PropCast assessed 35 London postcodes and found that 26 of these were hot or very hot. The hottest market between £1 million and £2 million was SE21, which covers Dulwich and Tulse Hill, where 71 per cent of the properties were under offer, followed by N8 (Crouch End and Harringay, 69 per cent), SE22 (East Dulwich, 60 per cent), SE15 (Peckham and Nunhead, 57 per cent) and E11 (Wanstead, 56 per cent). Homes priced between £1 million and £2 million sold 14 per cent more quickly than at all other price points across the capital in 2024, according to the estate agency Savills using data from the consultancy TwentyCi.

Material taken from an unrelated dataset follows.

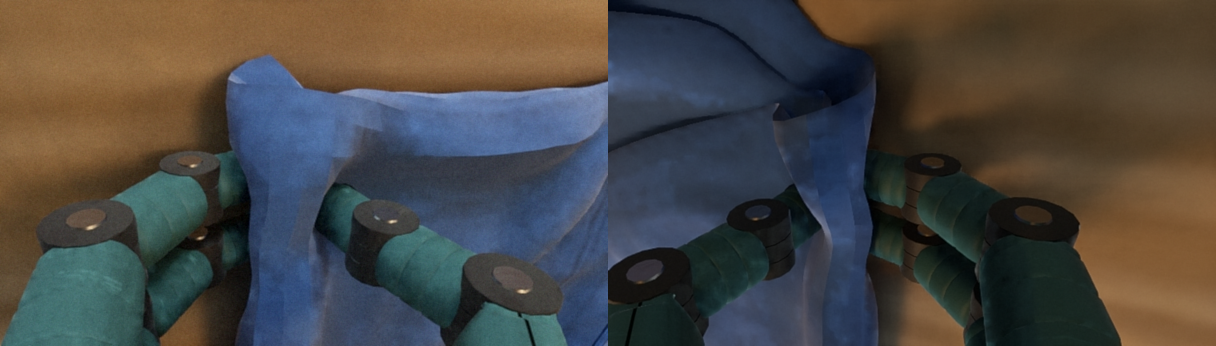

Estraikh and Magal’s story is playing out all over the London suburbs. The property market may be in the doldrums in some parts of the country, with reports of price falls and long sales times in the home counties, and a stagnant super-prime London market. But London’s family-house market, between £1 million and £2 million, is hot in many postcodes, according to The Advisory, a property advice website. Its PropCast data determines heat ratings by counting the number of properties on the market in a postcode and calculating the percentage of these that are under offer or sold subject to contract: 0-25 per cent is very cold, 26-34 per cent is cold, 35-49 per cent is hot and anything above 50 is very hot.

Geoff Wilford, the owner of Wilfords estate agency in Battersea, south London, recently sold his own house in a hot area (Wandsworth, SW17), where 48 per cent of the stock is under offer. In 2020 he and his wife spent £400,000 renovating and extending their four-bedroom Victorian terraced house in Bellevue Village, which is in a catchment area for good state schools. They paid £1.23 million for it in 2017. In October they put the house on the market for £2 million. “We had about six viewings, and sold in November for £2.25 million. The market is absolutely flying, as long as houses are priced sensibly.”

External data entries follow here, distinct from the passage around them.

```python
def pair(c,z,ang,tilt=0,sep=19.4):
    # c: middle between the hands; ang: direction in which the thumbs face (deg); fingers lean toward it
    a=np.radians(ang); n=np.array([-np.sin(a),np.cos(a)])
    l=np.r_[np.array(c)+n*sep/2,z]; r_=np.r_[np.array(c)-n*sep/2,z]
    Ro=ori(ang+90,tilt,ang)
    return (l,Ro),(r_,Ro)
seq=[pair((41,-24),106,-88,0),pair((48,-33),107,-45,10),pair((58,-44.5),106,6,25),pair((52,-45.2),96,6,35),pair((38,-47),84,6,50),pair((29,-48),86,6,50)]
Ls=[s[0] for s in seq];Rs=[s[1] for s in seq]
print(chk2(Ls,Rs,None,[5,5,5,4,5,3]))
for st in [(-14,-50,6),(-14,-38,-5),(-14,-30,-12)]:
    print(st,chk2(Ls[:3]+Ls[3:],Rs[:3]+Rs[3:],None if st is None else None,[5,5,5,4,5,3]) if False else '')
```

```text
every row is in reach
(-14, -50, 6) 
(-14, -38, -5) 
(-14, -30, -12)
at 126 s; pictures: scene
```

Tales of sealed bids are common, but it’s not a frenzied market. In 2014 you might have seen ten parties bidding — now it’s more like two or three, according to Amy Reynolds, the head of sales at Antony Roberts estate agency in Richmond, southwest London. Properties typically get the asking price, or a bit above or below. Savills has forecast a 3 per cent rise in prices for the mainstream London market in 2025, but no price rises for outer prime areas (£1.85 million and above in areas like Chiswick, Wandsworth, Fulham and Islington) and a 4 per cent fall for prime central, such as Chelsea and Belgravia.

“In the outer prime London family neighbourhoods like Fulham and Clapham we’re definitely seeing increased competition, sealed bids, not enough supply and more buyers than there is available stock,” says Camilla Dell, the founder of the buying agency Black Brick. “Part of the reason is people are moving less. In the days when stamp duty was lower, people would take baby steps up the housing ladder. Now they save and live with their parents for longer, and when they are ready to buy, they start with a family house. And that has caused increased competition.”

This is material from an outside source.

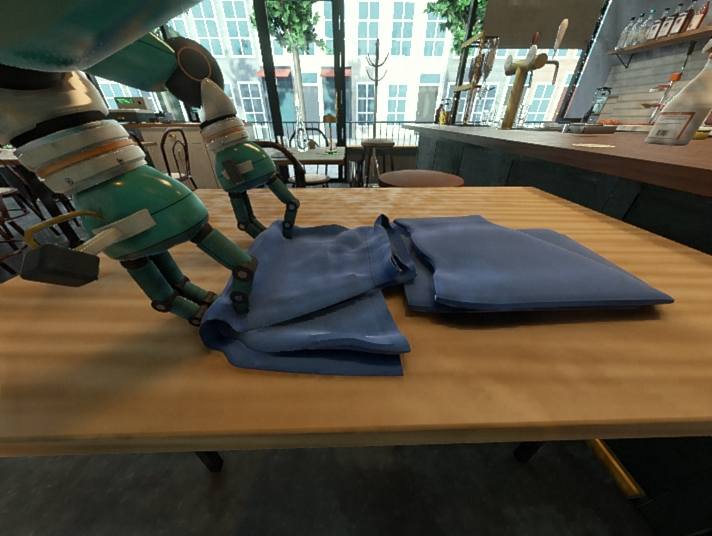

Supply is still much lower than in previous hot markets, agrees David Fell from the estate agency Hamptons. In January 2016, for instance, there were 386 sales of £1 million to £2 million houses in Greater London; Hamptons expects between half and three quarters of this for January 2025, although the property website Rightmove says the number of sales agreed in London is 17 per cent higher than a year ago.

Not so hot for others

Not everything is being snapped up, though. The PropCast data shows that in the £2 million to £5 million bracket, 26 of the 35 postcodes are cold or very cold. There is a smaller pool of buyers at higher price points, and some of those postcodes have few properties above £2 million.

At this level there are some significant price drops in family-friendly areas. A seven-bedroom Victorian house in Crystal Palace, southeast London, went on in May with Hamptons for £2.35 million and last week reduced its price to £2 million, a 15 per cent drop. An eight-bedroom Victorian fixer-upper in Balham, south London, went on in August for £2.95 million with the agency Knight Frank and was reduced to £2.75 million in December.